そのために働く力に応じて給料が上がる仕組みをつくり、利用者さんの意欲を高めました。また、これまで職員が行っていた仕事も積極的に利用者さんに任せるようにしています。やってできないことはない、いずれはできるようになると、利用者さんの力を信じて、焦らずにやっていくこと。その姿勢は、今後も変わりません。給料が上がるとともに、利用者さんの働く態度も変化します。10万円を超えると、自分だけではなく周りのサポートも自然にできるようになります。職員の意識も同様に高まり、ビジネス感覚を持てるようになり、お客様の要望にどう応えていくかを考え、工夫するようになりました。利用者さんと職員、その頼もしく成長する姿をみなさんにも見てほしいと思います。

楠元洋子氏

講演 「お弁当・高齢者向け配食サービスに夢を託して」

(社福)キャンバスの会 理事長
第13回ヤマト福祉財団小倉昌男賞受賞

楠元洋子氏

(社福)キャンバスの会は、宮崎県でリネンサービスや地域特産品などの販売なども行っていますが、本日は弁当と高齢者食の製造・配食サービスについてお話しします。

弁当事業は、いかにリピーターを増やすかが重要です。そのため訪れる客層を把握し、より喜ばれる弁当、メニューづくりを目指します。私たちは、毎日、弁当を写真で残し、日々の商品改善を繰り返しています。また、食材の仕入れ交渉、原価計算、棚卸し、日々の売上管理など、ムダやムラをなくすための努力も怠りません。忘れてはならないのは、利用者さん一人ひとりの働く力もしっかりと把握すること。各人の体力、能力、意欲などを知るからこそ、適材適所で働いてもらえ、仕事に応じたより高い給料を支払うこともできるのです。

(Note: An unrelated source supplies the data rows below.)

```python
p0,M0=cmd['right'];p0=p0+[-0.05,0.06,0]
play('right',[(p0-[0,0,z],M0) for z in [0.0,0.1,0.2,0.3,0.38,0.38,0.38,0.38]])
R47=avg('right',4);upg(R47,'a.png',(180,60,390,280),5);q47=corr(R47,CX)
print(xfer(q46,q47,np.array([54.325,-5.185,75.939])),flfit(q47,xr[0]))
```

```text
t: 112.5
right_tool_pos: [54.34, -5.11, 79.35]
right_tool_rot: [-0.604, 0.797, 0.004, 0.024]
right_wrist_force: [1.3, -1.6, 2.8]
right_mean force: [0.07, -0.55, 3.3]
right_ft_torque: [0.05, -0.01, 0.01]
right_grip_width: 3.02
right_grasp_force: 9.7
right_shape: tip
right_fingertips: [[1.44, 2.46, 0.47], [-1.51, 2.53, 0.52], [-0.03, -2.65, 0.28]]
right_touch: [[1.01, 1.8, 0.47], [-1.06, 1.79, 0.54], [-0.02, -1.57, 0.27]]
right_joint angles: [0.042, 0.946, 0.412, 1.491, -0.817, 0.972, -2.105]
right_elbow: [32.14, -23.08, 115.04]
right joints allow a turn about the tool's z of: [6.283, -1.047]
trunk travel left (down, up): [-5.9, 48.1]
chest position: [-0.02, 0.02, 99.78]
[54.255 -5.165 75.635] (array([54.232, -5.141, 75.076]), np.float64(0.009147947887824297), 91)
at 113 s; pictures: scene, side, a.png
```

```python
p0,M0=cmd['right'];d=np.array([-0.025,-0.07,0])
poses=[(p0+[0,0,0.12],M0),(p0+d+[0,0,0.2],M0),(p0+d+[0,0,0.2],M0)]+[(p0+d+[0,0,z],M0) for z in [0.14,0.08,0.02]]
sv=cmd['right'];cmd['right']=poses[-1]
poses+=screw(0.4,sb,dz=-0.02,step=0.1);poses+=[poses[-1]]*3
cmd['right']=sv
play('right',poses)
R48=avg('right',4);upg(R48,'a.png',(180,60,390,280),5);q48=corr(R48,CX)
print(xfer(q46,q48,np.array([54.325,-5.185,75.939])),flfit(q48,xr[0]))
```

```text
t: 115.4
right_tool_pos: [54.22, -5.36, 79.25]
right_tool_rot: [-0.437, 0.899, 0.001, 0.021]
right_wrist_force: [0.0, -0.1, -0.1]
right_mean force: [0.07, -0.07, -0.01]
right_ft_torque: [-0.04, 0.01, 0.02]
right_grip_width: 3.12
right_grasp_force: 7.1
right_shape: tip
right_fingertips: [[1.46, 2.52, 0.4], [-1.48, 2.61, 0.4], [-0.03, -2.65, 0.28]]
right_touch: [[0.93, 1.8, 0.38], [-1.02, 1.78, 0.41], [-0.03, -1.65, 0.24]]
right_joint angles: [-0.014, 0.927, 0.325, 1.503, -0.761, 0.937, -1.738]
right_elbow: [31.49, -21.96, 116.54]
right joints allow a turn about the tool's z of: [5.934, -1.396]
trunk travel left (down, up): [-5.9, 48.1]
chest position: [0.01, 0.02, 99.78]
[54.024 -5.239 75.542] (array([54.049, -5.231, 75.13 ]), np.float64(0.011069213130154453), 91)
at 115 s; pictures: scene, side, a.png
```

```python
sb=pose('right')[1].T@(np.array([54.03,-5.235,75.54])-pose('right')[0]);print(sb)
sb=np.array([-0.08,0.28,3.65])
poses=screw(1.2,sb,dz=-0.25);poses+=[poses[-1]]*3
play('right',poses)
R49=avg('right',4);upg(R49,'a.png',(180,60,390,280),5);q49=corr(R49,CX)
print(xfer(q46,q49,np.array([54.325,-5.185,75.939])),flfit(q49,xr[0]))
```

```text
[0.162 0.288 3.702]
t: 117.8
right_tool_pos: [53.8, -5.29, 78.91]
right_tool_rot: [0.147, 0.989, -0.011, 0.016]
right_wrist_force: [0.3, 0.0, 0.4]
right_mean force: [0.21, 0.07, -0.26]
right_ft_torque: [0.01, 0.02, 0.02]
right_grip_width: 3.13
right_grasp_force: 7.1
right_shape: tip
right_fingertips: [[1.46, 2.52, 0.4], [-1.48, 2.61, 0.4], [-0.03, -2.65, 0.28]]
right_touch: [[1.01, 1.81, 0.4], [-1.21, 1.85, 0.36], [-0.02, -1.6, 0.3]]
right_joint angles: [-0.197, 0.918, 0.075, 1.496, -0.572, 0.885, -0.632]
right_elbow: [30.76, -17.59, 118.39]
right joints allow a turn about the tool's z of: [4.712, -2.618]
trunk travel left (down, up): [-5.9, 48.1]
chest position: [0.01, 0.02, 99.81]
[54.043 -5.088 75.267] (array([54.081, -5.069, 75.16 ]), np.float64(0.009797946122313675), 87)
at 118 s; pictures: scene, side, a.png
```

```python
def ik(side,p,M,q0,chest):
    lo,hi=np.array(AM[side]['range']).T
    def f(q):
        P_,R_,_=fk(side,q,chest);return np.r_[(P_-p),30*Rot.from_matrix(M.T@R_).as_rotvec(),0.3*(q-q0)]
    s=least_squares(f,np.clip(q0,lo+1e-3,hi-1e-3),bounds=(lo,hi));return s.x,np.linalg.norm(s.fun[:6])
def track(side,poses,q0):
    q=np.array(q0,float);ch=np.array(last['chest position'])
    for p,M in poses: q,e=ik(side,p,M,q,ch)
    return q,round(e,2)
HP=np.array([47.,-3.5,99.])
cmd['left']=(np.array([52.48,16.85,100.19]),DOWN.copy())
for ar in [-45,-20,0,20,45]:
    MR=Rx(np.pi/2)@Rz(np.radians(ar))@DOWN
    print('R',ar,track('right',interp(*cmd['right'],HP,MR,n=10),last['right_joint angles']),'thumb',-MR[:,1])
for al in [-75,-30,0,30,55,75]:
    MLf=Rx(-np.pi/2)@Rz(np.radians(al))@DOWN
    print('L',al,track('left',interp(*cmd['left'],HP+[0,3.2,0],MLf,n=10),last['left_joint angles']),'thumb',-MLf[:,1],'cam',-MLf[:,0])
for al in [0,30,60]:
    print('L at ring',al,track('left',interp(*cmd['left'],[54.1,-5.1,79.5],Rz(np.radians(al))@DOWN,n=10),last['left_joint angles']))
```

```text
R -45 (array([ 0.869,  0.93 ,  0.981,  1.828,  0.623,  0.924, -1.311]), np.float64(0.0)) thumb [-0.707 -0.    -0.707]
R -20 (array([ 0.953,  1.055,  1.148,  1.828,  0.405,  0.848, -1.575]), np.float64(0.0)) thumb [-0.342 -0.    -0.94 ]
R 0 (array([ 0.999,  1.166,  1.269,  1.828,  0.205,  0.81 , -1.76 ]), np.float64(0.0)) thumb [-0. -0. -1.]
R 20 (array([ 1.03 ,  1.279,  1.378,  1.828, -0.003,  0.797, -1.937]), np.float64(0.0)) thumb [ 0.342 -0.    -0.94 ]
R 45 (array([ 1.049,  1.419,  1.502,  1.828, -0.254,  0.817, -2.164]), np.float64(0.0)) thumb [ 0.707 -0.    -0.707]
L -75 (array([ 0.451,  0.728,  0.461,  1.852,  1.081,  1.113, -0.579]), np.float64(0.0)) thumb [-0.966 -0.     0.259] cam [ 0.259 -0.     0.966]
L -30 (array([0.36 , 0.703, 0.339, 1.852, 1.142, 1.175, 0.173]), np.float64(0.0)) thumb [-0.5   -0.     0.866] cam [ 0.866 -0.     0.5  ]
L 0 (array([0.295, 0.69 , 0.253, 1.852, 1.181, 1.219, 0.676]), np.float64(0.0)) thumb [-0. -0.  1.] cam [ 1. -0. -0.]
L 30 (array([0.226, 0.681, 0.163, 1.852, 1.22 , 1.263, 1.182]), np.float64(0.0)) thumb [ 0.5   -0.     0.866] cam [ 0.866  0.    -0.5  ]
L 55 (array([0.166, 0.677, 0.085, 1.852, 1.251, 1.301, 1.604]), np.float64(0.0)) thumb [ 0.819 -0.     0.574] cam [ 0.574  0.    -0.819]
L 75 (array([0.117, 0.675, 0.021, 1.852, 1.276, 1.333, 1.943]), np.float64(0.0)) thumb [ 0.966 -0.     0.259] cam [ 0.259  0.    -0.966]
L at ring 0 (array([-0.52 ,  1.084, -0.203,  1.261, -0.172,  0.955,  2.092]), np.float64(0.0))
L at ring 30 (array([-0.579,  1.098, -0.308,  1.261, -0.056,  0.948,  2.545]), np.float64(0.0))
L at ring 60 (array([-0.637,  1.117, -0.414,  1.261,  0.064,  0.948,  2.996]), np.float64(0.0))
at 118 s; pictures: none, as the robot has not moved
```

弁当事業は、大手チェーンの弁当屋さんやコンビニなどのライバルと競合していかなければなりません。そこで着目してほしいのが、高齢者食です。福祉施設は、利用者さんの刻み食、とろみ食などを行っていますから、他店にはない高齢者食に必要なノウハウを持っています。配食もバラバラの個人宅ではなく施設などへ1ヵ所にまとめて配達するので効率も良く、労力や配車台数も軽減できます。必要なのは、利用者さんの給料増額のためになんとしてもやり遂げるという強い覚悟。私も最初は普通の主婦でしたが、いろいろな方と出会い連携し、可能性が広がりました。みなさんも挑戦あるのみです。

当事者の声 1

(社福)つくしの里福祉会 第2つくしの里 

Aさん

私は、11年間もずっと在宅生活を送っていました。そんな私が、いまは通所し仕事もしています。仕事をすることで、私は私の存在価値を知ることができ、一人暮らしを始める決意もできました。作業所は、私の大切な居場所なだけではなく、生きていく自信を与えてくれるところです。これからはもっと高い給料を、さらに一般就労もできる力をここで身に付けたいと考えています。

中西昌夫さん

当事者の声 2

(社福)さざなみ福祉会 さざなみ Aloha

中西昌夫さん

せっかく一般就労できたのに、自分自身が障がいを受け入れられず、自暴自棄になり失敗した過去があります。でもいまは、家族の支えと Aloha に出会えたことで、ハウスクリーニングという得意な仕事を落ち着いて行え、もっと趣味も増やしたいと考える余裕も生まれてきました。自宅でも「こんな風に清掃したら良いのでは」と研究するようになったら、私も一人前のプロですよね。